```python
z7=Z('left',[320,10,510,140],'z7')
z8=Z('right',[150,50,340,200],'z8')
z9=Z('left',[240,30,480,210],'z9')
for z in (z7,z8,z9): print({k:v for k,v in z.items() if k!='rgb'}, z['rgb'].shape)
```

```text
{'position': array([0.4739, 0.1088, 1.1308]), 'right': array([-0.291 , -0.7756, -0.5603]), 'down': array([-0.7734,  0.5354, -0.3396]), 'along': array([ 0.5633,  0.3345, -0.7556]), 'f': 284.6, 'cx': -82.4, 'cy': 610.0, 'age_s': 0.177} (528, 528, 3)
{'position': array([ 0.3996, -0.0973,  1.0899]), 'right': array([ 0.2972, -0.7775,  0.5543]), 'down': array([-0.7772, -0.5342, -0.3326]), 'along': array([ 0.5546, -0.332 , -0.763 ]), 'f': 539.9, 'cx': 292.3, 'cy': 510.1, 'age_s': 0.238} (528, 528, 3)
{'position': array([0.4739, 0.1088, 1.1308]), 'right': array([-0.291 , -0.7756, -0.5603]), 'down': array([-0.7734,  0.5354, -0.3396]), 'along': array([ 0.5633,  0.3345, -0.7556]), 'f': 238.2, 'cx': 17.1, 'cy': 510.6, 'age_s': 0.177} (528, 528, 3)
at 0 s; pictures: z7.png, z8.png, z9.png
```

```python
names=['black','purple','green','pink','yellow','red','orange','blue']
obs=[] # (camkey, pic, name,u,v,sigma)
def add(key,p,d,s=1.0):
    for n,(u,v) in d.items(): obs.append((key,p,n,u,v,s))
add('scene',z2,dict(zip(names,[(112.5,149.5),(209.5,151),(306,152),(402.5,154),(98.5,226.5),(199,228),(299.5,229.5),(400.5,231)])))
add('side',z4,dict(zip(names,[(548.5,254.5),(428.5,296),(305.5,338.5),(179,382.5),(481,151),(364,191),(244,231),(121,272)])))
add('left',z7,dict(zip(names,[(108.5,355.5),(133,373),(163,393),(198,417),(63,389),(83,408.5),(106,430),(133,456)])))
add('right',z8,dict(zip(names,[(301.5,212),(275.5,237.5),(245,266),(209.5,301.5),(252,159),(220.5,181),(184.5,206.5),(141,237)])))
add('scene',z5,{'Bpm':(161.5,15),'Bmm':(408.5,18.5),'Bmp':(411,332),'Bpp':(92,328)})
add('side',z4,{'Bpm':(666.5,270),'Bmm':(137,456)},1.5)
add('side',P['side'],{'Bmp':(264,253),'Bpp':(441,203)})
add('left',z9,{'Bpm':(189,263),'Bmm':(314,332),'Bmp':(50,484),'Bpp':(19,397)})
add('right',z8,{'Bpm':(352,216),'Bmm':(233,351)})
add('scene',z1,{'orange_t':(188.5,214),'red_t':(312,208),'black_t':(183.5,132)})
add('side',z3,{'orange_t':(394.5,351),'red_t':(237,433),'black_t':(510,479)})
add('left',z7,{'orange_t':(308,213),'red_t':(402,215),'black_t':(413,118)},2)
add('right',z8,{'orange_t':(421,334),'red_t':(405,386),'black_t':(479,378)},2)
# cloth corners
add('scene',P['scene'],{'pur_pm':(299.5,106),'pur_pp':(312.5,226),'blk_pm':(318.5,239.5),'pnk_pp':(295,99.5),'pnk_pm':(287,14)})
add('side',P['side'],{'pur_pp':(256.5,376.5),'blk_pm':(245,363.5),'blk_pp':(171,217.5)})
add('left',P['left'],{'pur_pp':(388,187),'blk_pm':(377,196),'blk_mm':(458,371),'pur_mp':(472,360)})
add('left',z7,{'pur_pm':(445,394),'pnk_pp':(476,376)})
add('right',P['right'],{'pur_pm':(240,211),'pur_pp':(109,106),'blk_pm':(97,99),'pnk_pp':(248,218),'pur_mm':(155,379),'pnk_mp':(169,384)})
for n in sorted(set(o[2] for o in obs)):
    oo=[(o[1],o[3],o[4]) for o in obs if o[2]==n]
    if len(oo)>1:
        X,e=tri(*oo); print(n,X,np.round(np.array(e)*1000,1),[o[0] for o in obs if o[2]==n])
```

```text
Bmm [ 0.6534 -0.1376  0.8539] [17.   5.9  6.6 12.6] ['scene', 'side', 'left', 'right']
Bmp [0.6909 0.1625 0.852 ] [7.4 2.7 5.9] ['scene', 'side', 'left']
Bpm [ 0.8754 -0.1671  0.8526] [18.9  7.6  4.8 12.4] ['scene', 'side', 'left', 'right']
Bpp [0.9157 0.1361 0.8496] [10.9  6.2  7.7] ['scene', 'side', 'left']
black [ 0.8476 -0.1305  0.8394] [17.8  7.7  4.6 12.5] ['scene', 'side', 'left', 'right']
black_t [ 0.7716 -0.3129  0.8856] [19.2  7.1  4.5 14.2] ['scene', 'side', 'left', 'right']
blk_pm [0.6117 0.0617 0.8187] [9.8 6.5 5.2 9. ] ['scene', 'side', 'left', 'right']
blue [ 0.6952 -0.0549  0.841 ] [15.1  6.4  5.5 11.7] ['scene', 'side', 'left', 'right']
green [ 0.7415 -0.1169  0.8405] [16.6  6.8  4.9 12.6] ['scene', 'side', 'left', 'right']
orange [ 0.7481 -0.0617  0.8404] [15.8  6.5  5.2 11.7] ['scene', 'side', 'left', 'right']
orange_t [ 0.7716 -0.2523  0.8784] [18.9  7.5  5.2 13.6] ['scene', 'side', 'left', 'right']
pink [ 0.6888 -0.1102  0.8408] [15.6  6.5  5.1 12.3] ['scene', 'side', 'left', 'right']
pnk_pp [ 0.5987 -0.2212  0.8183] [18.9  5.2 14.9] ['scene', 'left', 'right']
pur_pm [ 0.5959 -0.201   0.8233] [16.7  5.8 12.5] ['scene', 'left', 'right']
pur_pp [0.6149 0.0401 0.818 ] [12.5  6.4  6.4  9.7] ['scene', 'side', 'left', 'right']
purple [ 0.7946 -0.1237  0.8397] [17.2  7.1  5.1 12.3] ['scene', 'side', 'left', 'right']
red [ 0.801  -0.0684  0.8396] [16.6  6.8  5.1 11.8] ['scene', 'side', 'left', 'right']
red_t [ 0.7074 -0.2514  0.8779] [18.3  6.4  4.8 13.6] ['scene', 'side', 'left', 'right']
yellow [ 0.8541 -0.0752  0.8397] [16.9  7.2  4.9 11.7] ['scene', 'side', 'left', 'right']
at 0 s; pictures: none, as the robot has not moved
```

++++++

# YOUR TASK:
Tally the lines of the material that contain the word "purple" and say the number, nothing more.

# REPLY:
2